Lenovo reported that its sales had climbed to $10.4 billion in the period from $8.79 billion a year earlier. That beat the $9.9 billion average of 17 analysts’ estimates compiled by Bloomberg.

While industrywide global PC shipments gained only 0.1 percent in the second quarter, Lenovo posted a 15 percent increase, researcher Gartner reported last month. Lenovo’s share of the market expanded to 19.2 percent from 16.7 percent a year earlier, Gartner said. Hewlett-Packard came in second place with 17.7 percent of the market.

“The company beat estimates with strong product shipments as their PC sales outpaced the global average,” Ricky Lai, an analyst at Guotai Junan International Holdings Limited in Hong Kong, said. “The smartphone business is also showing very strong growth in the second quarter.”

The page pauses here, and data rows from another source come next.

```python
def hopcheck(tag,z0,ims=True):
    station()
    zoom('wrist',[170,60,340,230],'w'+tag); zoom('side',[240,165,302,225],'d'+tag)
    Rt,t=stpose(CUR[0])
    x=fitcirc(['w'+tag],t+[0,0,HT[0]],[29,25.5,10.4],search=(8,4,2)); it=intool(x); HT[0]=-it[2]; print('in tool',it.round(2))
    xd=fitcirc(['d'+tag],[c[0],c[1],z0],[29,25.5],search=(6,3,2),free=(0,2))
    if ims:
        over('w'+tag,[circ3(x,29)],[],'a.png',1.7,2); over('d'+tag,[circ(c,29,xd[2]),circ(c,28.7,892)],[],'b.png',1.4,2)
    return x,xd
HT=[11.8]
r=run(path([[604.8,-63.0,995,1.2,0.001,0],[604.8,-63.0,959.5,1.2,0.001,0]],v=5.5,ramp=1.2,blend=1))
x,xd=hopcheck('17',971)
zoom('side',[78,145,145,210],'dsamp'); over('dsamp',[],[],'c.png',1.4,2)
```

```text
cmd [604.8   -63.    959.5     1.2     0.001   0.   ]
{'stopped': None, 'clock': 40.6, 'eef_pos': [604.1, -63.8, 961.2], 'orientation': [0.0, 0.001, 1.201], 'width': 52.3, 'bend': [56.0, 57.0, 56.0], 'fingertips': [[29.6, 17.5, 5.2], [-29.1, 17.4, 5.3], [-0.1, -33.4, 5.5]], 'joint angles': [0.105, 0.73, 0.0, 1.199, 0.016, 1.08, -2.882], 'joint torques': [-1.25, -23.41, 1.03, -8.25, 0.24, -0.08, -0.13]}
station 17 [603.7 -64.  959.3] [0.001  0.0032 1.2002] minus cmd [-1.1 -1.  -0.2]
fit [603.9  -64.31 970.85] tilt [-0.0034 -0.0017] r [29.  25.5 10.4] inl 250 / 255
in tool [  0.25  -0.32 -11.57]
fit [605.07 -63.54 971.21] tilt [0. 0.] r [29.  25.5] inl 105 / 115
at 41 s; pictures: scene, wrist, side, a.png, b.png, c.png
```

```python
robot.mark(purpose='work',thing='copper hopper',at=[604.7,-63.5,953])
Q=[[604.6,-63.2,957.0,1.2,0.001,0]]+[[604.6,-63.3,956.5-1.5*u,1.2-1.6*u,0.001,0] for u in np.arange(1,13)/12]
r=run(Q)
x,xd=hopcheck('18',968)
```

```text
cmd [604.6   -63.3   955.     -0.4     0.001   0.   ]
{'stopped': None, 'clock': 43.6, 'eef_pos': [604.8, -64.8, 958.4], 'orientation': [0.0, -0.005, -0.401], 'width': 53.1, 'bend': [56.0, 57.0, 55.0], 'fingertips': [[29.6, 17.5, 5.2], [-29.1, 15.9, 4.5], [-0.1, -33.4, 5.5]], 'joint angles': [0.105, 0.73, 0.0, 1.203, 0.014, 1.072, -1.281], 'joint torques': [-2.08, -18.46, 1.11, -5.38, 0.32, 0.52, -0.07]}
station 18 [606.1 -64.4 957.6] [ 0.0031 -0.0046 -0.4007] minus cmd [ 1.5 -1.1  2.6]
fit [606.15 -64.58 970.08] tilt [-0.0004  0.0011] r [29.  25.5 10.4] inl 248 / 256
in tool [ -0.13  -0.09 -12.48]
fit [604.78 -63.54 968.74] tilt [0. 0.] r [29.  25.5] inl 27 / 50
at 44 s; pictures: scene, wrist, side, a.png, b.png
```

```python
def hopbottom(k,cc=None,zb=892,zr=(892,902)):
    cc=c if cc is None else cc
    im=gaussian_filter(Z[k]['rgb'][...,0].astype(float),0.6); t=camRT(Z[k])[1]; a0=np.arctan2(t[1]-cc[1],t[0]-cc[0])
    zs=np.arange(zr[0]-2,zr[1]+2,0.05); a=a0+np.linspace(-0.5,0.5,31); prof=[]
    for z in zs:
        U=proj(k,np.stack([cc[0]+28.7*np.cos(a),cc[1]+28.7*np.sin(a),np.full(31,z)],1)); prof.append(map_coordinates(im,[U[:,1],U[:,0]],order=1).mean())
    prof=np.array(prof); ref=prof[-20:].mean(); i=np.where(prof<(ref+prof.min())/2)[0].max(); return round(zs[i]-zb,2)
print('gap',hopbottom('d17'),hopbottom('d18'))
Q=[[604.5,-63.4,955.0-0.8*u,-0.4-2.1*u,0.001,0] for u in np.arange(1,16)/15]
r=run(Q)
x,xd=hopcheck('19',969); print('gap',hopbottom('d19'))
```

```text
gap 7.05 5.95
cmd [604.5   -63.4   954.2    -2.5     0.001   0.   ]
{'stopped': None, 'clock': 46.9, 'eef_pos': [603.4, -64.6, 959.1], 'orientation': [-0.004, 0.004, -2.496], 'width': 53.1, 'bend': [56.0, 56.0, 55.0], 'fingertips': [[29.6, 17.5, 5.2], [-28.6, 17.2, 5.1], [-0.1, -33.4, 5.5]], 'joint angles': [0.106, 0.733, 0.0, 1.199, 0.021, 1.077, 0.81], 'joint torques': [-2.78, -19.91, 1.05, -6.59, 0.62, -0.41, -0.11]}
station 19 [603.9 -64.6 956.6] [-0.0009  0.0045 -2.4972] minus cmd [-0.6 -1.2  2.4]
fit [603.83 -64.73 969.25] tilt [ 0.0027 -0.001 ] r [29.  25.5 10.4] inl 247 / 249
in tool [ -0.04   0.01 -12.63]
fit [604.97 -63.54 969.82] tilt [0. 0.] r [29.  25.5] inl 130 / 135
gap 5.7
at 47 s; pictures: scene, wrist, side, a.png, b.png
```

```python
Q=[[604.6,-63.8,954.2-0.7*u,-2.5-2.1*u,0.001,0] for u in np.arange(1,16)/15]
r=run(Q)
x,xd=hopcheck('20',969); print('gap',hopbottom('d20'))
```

Lenovo’s smartphone shipments jumped 39 percent to 15.8 million units in the period, researcher International Data Corporation reported last month. That lifted its global market share for the devices to 5.4 percent from 4.7 percent a year earlier, IDC said.

Lenovo passed Samsung Electronics as China’s smartphone market leader for the first time, IDC said.

Still, surging domestic peers including Xiaomi and Huawei Technologies are increasing competition in China. Lenovo will adopt more of the online distribution strategy favored by Xiaomi, using Lenovo’s websites and e-commerce platforms run by JD.com and Alibaba, Yang said.

Lenovo ranks No.4 globally in smartphone shipments, behind Samsung, Apple and Huawei, respectively, IDC said. Lenovo will look to Southeast Asia, Eastern Europe and Latin America for growth, Yang said.